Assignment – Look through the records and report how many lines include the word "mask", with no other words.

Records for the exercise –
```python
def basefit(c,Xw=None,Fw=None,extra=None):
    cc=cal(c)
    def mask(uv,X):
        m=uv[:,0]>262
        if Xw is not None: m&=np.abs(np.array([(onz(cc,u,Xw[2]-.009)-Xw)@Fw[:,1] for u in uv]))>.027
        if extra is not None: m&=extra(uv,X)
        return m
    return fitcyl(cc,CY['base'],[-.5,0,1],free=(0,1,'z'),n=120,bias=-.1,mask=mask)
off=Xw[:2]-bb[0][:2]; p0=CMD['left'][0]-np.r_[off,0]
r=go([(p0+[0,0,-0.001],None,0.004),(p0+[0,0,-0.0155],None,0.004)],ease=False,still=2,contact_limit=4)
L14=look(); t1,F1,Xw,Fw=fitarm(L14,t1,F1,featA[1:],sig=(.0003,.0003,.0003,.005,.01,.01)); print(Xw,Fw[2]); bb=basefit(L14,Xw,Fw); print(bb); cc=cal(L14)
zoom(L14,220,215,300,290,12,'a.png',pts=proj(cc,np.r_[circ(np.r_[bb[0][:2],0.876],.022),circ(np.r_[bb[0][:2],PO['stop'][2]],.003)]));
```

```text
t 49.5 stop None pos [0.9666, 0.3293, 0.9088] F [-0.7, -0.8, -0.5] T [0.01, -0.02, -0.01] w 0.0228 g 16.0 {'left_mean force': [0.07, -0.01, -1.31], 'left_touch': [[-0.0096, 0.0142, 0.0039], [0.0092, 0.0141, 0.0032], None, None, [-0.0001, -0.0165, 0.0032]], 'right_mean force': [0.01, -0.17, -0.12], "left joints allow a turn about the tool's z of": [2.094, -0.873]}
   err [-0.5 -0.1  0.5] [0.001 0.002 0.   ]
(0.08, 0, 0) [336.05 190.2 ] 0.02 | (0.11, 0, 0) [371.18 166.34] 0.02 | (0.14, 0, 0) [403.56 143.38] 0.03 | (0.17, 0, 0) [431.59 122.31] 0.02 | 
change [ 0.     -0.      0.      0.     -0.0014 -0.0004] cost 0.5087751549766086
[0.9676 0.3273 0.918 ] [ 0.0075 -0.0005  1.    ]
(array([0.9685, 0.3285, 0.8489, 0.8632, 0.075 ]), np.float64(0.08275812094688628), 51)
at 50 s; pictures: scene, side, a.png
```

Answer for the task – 2